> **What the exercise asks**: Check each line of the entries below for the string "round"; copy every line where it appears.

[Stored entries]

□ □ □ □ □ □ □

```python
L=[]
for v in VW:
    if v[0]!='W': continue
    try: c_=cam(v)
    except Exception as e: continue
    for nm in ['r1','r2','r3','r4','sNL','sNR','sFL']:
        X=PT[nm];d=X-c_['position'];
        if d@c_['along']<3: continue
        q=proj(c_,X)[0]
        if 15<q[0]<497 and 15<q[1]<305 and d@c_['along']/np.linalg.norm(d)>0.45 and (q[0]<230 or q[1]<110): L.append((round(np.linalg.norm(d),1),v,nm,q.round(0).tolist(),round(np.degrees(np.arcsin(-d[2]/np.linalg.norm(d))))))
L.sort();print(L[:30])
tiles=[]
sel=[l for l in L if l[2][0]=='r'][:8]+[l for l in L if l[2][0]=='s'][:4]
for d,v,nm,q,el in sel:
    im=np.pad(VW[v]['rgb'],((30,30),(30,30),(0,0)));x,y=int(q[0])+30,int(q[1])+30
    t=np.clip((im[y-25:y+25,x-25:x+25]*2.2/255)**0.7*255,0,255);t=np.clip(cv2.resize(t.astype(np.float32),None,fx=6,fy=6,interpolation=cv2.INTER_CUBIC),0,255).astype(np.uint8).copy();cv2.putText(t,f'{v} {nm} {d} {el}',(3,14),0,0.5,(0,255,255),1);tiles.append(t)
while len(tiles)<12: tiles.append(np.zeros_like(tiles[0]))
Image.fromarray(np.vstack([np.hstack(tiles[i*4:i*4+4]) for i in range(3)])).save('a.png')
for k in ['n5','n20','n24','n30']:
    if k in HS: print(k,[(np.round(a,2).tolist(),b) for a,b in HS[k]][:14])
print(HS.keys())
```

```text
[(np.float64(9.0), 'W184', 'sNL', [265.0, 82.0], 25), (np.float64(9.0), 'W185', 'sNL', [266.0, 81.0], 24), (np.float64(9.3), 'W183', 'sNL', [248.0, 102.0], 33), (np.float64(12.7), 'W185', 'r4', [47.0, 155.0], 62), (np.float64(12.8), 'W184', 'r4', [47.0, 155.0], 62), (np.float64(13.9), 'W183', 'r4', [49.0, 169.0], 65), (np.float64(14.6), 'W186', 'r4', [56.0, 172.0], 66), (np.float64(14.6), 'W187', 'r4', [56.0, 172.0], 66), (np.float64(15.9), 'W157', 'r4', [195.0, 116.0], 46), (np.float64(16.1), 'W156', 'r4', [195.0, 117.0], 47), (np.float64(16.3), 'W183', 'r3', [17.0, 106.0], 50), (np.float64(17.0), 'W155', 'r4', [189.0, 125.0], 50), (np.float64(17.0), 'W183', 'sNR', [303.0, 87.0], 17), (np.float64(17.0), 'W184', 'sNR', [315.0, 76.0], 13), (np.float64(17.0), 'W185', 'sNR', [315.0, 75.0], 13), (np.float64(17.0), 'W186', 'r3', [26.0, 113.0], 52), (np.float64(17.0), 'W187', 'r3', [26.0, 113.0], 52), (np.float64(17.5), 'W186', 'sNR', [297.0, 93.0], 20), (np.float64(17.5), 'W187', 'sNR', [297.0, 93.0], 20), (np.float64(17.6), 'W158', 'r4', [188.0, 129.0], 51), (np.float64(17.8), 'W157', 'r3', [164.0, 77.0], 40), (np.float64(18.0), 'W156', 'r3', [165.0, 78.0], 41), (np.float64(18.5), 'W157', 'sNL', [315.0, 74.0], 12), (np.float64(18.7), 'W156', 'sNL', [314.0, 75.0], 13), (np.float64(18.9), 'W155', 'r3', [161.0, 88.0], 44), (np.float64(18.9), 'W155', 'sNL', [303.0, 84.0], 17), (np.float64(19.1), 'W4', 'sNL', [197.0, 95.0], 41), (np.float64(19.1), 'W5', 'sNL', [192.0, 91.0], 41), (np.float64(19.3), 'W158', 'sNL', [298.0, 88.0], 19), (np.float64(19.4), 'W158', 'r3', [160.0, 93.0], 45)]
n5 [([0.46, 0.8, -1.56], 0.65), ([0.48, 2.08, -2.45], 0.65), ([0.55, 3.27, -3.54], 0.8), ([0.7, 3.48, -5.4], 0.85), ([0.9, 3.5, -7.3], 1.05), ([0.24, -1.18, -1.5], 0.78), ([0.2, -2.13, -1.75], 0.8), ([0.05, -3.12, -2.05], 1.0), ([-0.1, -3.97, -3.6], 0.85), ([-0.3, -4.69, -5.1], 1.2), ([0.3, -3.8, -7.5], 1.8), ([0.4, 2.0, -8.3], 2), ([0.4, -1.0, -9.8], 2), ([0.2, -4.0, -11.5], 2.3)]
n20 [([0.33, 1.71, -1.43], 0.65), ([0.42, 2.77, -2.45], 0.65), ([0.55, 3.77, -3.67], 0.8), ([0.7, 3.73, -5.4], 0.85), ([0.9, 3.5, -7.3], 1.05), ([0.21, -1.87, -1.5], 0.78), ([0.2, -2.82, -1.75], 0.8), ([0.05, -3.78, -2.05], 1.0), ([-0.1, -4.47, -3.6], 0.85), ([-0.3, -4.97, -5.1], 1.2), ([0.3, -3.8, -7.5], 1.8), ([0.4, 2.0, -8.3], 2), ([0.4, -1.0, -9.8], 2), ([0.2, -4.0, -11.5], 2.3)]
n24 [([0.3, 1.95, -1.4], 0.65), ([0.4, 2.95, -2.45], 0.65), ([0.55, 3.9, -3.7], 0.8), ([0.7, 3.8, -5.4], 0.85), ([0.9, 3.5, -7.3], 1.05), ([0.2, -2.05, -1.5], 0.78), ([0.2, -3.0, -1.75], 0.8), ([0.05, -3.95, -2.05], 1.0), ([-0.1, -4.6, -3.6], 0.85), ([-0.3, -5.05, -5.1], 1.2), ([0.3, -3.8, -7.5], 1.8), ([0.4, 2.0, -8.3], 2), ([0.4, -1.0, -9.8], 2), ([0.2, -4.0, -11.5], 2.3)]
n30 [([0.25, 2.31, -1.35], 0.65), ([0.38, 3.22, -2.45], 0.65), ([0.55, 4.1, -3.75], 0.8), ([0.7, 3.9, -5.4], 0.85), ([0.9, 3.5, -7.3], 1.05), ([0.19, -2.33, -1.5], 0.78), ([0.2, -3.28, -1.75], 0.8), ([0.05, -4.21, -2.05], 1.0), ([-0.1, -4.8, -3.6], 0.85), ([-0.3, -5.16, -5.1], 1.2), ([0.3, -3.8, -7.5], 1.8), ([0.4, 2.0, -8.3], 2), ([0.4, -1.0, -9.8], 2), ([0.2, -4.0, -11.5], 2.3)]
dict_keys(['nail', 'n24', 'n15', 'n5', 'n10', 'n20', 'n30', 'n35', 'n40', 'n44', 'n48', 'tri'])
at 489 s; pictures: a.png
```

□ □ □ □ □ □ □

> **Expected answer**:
        if 15<q[0]<497 and 15<q[1]<305 and d@c_['along']/np.linalg.norm(d)>0.45 and (q[0]<230 or q[1]<110): L.append((round(np.linalg.norm(d),1),v,nm,q.round(0).tolist(),round(np.degrees(np.arcsin(-d[2]/np.linalg.norm(d))))))
    if k in HS: print(k,[(np.round(a,2).tolist(),b) for a,b in HS[k]][:14])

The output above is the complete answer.